De là part notre discussion sur les caractéristiques de la veste : « make your house style » je lui dit. Je suis désormais sa toile blanche et Andy, en démiurge, agit.
Une deuxième entrevue
Andy revient à Paris en octobre 2024 toujours chez Virgil où j’essaye un premier patronage de la veste et du pantalon, non finis, ce qui laisse place à des ajustements. Précisément ce à quoi sert l’expérience grande mesure : le client fait vivre son costume à travers les différentes étapes de confection et d’essayages – fittings en Anglais.
Le tailleur Hongkongais exécute pour moi son house style, à savoir des épaules légèrement tombantes, un cran de revers bas et une jolie courbure de la veste.

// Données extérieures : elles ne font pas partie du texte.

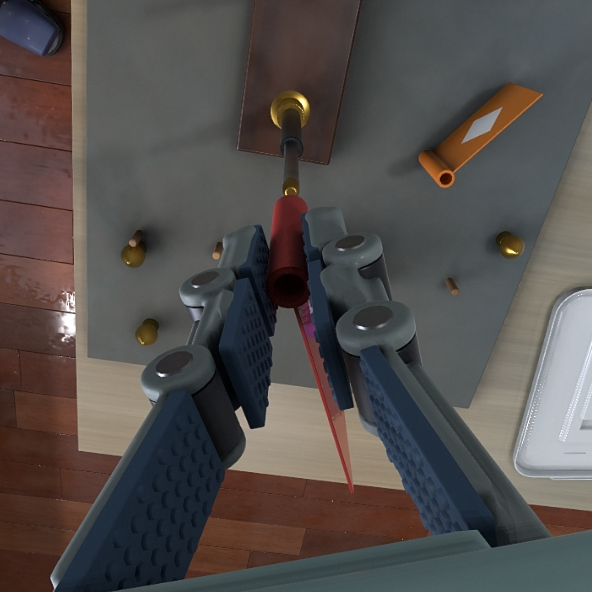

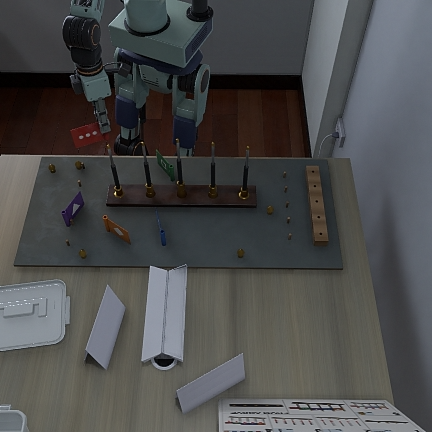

Suit Artisan est le fruit du mélange de la culture sartoriale Anglaise et Hongkongaise, Andy ayant fait ses armes chez le prestigieux tailleur Gieves & Hawkes à Savile Row.
Cette deuxième rencontre sert donc de premiers ajustements, le travail n’est toujours pas terminé.
Une troisième entrevue
En février 2025, Andy revient à Paris pour un trunkshow et tient désormais ses quartiers dans un hôtel non loin de la station Bourse, dans le 9ème arrondissement. Cette rencontre fut plus intimiste et laisse place au deuxième essayage : la veste est quasiment finie, le pantalon également mais quelques ajustements sont toujours à prévoir tels que rallonger le pantalon, décintrer la veste ou encore s’assurer que les dimensions et le confort au niveau des emmanchures soient optimales.
La délivrance et livraison
C’est en septembre 2025 que je reçois enfin le costume terminé et livré. Je suis globalement satisfait de cette première expérience bespoke. J’ai laissé carte blanche au tailleur afin qu’il exécute le complet selon ses désirs. S’il y avait une chose à reprendre, je pense que ce serait les épaules, un peu trop large à mon goût. Je tiens à préciser qu’il est tout à fait possible de choisir les détails voulus pour la confection de son costume, veste ou pantalon.
À l’époque, le prix pour ce costume bespoke était d’environ 1 500 €, une somme très raisonnable lorsque l’on considère que certains faiseurs parisiens proposent ce prix pour un costume en demi-mesure.
Cher lecteur, la visée de cet article n’était pas de décortiquer la façon ou la technique du costume – bien sûr qu’il y a des finitions mains, que la veste est entoilée – mais de montrer qu’il existe une alternative compétente aux tailleurs européens. Andy est véritablement un artisan du costume.